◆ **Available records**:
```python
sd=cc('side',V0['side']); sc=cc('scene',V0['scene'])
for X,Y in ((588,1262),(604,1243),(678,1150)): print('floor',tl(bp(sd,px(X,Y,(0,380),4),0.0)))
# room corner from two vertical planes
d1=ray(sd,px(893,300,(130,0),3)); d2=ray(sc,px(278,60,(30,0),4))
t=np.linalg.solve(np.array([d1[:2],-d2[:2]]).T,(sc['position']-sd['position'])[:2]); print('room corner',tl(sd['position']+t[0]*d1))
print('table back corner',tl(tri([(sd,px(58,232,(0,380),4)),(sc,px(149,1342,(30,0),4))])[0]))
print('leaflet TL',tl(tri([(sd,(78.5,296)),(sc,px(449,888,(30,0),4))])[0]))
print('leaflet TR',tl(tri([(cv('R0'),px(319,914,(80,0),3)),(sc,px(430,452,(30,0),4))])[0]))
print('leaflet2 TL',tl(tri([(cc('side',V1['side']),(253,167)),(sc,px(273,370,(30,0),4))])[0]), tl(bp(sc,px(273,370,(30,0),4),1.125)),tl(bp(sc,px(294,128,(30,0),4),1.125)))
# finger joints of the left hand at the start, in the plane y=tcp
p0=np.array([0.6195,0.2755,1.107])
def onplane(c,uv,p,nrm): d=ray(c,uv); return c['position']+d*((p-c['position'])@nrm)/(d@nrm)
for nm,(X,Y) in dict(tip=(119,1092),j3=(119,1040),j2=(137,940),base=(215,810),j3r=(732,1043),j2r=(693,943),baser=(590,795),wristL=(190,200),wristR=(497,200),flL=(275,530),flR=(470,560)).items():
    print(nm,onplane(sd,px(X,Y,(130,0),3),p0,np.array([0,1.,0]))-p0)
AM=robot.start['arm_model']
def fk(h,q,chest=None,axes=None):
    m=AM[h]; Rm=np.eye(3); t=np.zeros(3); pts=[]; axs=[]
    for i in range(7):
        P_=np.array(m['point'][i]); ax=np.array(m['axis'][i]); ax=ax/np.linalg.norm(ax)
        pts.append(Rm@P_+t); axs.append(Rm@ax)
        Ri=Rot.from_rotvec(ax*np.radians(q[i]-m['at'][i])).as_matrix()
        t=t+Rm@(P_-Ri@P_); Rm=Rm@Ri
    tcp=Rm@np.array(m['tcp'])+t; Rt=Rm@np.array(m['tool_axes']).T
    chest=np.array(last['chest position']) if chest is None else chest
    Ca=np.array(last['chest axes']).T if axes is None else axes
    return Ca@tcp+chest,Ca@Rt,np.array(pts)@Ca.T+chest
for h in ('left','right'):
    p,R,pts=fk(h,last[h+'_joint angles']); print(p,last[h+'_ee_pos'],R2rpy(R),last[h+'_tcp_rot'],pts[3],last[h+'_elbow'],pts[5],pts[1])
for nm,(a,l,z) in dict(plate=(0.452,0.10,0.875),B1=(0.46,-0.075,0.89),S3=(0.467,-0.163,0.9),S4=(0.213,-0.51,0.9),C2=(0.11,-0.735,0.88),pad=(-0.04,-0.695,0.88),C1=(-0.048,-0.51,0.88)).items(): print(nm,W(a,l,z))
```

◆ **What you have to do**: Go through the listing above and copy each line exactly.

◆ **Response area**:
```python
sd=cc('side',V0['side']); sc=cc('scene',V0['scene'])
for X,Y in ((588,1262),(604,1243),(678,1150)): print('floor',tl(bp(sd,px(X,Y,(0,380),4),0.0)))
# room corner from two vertical planes
d1=ray(sd,px(893,300,(130,0),3)); d2=ray(sc,px(278,60,(30,0),4))
t=np.linalg.solve(np.array([d1[:2],-d2[:2]]).T,(sc['position']-sd['position'])[:2]); print('room corner',tl(sd['position']+t[0]*d1))
print('table back corner',tl(tri([(sd,px(58,232,(0,380),4)),(sc,px(149,1342,(30,0),4))])[0]))
print('leaflet TL',tl(tri([(sd,(78.5,296)),(sc,px(449,888,(30,0),4))])[0]))
print('leaflet TR',tl(tri([(cv('R0'),px(319,914,(80,0),3)),(sc,px(430,452,(30,0),4))])[0]))
print('leaflet2 TL',tl(tri([(cc('side',V1['side']),(253,167)),(sc,px(273,370,(30,0),4))])[0]), tl(bp(sc,px(273,370,(30,0),4),1.125)),tl(bp(sc,px(294,128,(30,0),4),1.125)))
# finger joints of the left hand at the start, in the plane y=tcp
p0=np.array([0.6195,0.2755,1.107])
def onplane(c,uv,p,nrm): d=ray(c,uv); return c['position']+d*((p-c['position'])@nrm)/(d@nrm)
for nm,(X,Y) in dict(tip=(119,1092),j3=(119,1040),j2=(137,940),base=(215,810),j3r=(732,1043),j2r=(693,943),baser=(590,795),wristL=(190,200),wristR=(497,200),flL=(275,530),flR=(470,560)).items():
    print(nm,onplane(sd,px(X,Y,(130,0),3),p0,np.array([0,1.,0]))-p0)
AM=robot.start['arm_model']
def fk(h,q,chest=None,axes=None):
    m=AM[h]; Rm=np.eye(3); t=np.zeros(3); pts=[]; axs=[]
    for i in range(7):
        P_=np.array(m['point'][i]); ax=np.array(m['axis'][i]); ax=ax/np.linalg.norm(ax)
        pts.append(Rm@P_+t); axs.append(Rm@ax)
        Ri=Rot.from_rotvec(ax*np.radians(q[i]-m['at'][i])).as_matrix()
        t=t+Rm@(P_-Ri@P_); Rm=Rm@Ri
    tcp=Rm@np.array(m['tcp'])+t; Rt=Rm@np.array(m['tool_axes']).T
    chest=np.array(last['chest position']) if chest is None else chest
    Ca=np.array(last['chest axes']).T if axes is None else axes
    return Ca@tcp+chest,Ca@Rt,np.array(pts)@Ca.T+chest
for h in ('left','right'):
    p,R,pts=fk(h,last[h+'_joint angles']); print(p,last[h+'_ee_pos'],R2rpy(R),last[h+'_tcp_rot'],pts[3],last[h+'_elbow'],pts[5],pts[1])
for nm,(a,l,z) in dict(plate=(0.452,0.10,0.875),B1=(0.46,-0.075,0.89),S3=(0.467,-0.163,0.9),S4=(0.213,-0.51,0.9),C2=(0.11,-0.735,0.88),pad=(-0.04,-0.695,0.88),C1=(-0.048,-0.51,0.88)).items(): print(nm,W(a,l,z))
```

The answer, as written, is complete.